The other big philosophical difference is the matter of religion. The book was originally written in Japanese. The author is Japanese. The religious “climate” of the book is Japanese. A lot of what I would consider slightly “weird” thinking pervades the book, like “greeting” your house (the physical building) when you come home, and an odd prayer ritual she does every time she prepares to organize a home.
The most obvious example of this, though, is a whole (small) section of the book about setting up a shrine in your home.
Now, as I said, the author is Japanese. Her beliefs are not mine, but she’s entitled to them. Had I picked this book up off the shelf, I probably wouldn’t have thought much of it. (I wholeheartedly believe in “seed-spitting” — gleaning what we can and spitting out the rest. I don’t expect unbelievers to think, talk, or act like believers.) But I got this book through Blogging for Books, which is a program run by a Christian imprint (‘though this book, specifically, is not from that imprint), so I have to say it caught me by surprise. Especially the shrine thing.
So What Do I Think About the Book?
I think it’s worth the read. I’m not a fan of the writing style. I think it reads a little arrogant (although maybe that’s partly the process of translation). I could do without the Shinto “flavoring.” And, ideally, I’d like to see all the fabulous principle wrapped up in “packaging” that’s more of a hands-on, practical workbook.

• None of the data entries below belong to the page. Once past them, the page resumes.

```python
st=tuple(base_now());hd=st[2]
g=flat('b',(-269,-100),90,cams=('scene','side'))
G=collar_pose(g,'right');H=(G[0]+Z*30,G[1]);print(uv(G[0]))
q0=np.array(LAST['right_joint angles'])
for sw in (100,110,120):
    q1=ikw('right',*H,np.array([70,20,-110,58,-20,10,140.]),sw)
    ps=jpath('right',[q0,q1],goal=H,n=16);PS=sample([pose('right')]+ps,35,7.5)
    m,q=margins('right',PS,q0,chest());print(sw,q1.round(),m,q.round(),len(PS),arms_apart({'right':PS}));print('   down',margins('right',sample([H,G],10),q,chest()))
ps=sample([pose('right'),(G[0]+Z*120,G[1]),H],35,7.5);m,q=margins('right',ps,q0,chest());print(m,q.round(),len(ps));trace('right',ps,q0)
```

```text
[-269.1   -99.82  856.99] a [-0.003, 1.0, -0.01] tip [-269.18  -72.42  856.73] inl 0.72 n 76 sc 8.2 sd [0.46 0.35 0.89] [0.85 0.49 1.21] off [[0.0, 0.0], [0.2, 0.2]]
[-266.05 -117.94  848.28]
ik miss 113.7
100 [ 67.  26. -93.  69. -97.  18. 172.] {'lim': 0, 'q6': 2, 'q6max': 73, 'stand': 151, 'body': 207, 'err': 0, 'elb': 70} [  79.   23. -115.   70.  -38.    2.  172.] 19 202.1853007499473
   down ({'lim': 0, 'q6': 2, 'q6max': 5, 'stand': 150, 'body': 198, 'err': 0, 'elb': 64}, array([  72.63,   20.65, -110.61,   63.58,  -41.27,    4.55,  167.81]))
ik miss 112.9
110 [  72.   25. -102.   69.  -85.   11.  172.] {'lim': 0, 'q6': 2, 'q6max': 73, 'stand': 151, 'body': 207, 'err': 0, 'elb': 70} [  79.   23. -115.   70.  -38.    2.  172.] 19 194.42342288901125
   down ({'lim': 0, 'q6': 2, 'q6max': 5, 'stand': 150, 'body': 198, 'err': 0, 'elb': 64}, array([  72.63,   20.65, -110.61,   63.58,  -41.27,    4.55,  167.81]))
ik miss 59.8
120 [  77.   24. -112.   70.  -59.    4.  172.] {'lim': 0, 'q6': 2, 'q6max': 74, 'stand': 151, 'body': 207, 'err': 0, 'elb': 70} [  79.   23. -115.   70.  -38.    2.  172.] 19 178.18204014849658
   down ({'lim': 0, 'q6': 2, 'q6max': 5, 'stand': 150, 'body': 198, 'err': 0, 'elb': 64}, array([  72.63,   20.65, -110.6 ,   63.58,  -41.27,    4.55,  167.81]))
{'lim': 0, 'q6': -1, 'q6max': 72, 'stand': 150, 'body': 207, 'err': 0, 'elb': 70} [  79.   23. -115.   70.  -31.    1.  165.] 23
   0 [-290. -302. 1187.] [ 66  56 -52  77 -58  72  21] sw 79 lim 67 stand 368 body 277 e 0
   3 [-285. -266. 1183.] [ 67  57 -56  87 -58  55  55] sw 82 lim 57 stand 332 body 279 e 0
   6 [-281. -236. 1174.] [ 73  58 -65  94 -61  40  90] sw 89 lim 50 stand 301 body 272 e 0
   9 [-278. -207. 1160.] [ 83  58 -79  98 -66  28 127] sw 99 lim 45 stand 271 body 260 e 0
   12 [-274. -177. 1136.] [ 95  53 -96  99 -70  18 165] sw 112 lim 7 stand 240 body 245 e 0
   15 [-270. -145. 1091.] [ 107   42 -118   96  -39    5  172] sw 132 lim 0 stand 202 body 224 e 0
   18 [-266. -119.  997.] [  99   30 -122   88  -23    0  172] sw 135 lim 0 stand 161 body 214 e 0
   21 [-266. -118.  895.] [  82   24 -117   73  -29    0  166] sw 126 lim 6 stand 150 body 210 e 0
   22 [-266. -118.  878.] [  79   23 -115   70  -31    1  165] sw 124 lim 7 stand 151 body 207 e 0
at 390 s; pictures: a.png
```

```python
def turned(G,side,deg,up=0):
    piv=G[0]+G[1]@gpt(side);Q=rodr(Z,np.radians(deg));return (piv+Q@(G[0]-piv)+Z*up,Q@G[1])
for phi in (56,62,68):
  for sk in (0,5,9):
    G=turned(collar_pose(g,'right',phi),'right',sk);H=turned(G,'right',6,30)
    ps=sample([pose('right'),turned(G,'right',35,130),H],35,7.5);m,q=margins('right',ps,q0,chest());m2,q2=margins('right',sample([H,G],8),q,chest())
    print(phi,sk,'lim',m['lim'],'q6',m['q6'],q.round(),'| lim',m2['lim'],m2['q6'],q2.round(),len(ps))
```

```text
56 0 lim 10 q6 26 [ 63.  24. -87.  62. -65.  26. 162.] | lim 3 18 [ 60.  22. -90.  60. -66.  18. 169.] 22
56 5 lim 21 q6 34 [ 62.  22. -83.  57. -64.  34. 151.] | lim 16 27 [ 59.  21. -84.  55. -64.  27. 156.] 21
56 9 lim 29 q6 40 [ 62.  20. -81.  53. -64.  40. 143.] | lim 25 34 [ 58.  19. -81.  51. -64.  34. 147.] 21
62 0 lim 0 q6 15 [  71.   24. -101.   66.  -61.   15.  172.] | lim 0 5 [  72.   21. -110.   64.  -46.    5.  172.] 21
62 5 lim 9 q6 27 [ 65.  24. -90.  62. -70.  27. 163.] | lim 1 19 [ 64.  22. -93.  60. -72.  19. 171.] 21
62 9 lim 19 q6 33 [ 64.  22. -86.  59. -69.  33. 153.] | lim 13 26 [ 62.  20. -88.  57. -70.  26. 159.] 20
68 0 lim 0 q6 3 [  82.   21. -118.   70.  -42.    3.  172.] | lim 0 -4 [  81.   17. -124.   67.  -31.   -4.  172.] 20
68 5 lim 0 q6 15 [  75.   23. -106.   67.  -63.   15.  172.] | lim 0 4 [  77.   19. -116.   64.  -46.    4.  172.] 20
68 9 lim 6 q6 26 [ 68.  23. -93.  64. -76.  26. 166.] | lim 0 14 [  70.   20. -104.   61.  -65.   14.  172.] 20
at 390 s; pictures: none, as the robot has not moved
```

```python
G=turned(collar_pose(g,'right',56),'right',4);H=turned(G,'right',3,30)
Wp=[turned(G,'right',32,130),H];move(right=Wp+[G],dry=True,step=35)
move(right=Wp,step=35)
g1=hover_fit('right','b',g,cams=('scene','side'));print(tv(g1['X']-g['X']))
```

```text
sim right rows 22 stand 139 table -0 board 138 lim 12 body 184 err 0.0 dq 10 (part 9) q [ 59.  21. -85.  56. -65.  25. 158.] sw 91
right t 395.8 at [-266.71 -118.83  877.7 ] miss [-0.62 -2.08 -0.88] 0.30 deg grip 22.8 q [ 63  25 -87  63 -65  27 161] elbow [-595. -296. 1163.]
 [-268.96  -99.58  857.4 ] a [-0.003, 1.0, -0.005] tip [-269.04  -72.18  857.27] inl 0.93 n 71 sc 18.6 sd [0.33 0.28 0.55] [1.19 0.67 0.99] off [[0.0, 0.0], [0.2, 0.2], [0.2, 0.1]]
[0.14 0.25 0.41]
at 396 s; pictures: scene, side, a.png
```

But there is a lot of good here to be gleaned. I have sentences and passages highlighted in my copy that I didn’t even mention here. Some of them have to be understood in context, even though a single sentence may be all you need to carry away with you to preserve them in your thinking. There just is enough value here — interspersed throughout the book — to make it worth at least a one-time read, in my opinion. It might be a good one to borrow first, though, to see if it’s a good fit before making a purchase.